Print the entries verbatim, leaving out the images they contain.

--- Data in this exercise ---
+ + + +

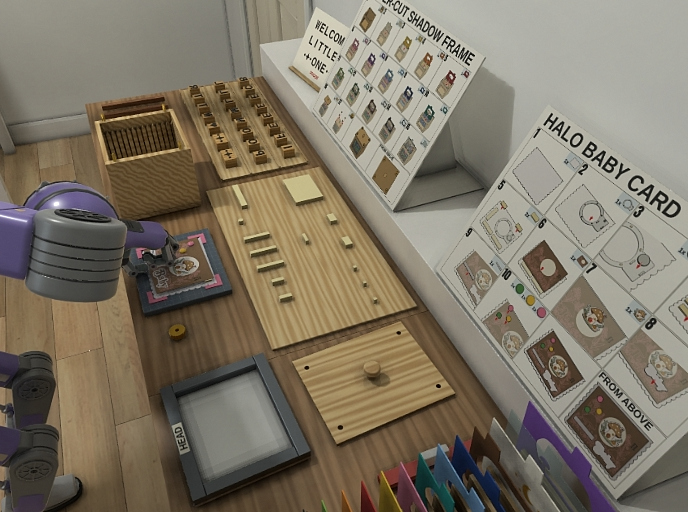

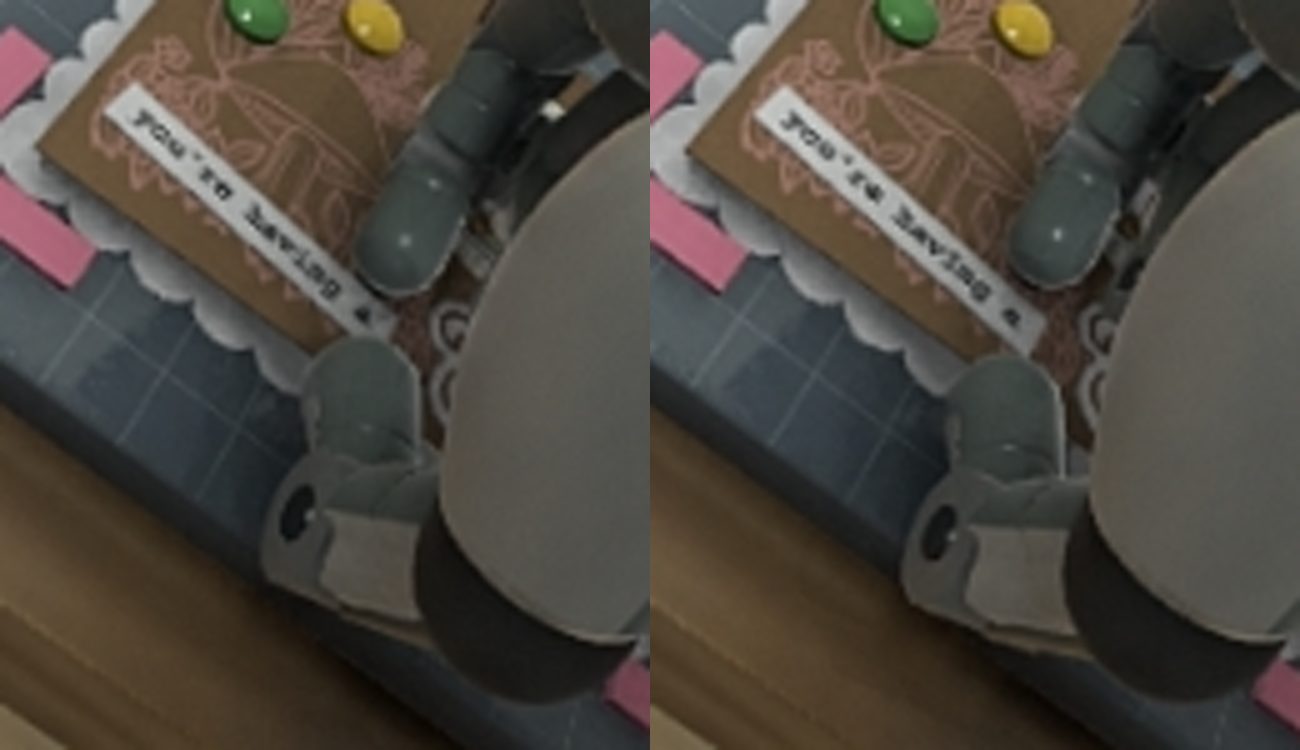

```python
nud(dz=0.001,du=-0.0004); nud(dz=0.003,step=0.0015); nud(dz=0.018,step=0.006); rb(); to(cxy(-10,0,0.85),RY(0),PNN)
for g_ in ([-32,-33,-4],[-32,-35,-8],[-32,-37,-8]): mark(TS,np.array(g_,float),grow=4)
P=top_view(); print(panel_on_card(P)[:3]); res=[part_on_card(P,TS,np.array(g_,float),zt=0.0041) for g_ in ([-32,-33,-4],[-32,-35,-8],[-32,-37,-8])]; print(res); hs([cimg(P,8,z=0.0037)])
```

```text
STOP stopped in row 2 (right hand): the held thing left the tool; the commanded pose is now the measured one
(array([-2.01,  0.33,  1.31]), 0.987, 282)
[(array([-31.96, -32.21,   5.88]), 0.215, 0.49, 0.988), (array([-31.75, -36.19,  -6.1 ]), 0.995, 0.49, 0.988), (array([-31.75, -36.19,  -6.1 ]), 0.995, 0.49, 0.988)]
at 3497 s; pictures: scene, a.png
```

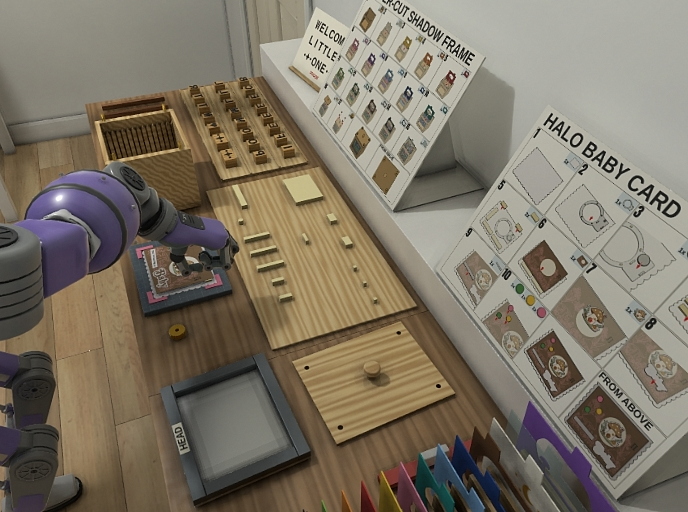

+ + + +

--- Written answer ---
```python
nud(dz=0.001,du=-0.0004); nud(dz=0.003,step=0.0015); nud(dz=0.018,step=0.006); rb(); to(cxy(-10,0,0.85),RY(0),PNN)
for g_ in ([-32,-33,-4],[-32,-35,-8],[-32,-37,-8]): mark(TS,np.array(g_,float),grow=4)
P=top_view(); print(panel_on_card(P)[:3]); res=[part_on_card(P,TS,np.array(g_,float),zt=0.0041) for g_ in ([-32,-33,-4],[-32,-35,-8],[-32,-37,-8])]; print(res); hs([cimg(P,8,z=0.0037)])
```

```text
STOP stopped in row 2 (right hand): the held thing left the tool; the commanded pose is now the measured one
(array([-2.01,  0.33,  1.31]), 0.987, 282)
[(array([-31.96, -32.21,   5.88]), 0.215, 0.49, 0.988), (array([-31.75, -36.19,  -6.1 ]), 0.995, 0.49, 0.988), (array([-31.75, -36.19,  -6.1 ]), 0.995, 0.49, 0.988)]
at 3497 s; pictures: scene, a.png
```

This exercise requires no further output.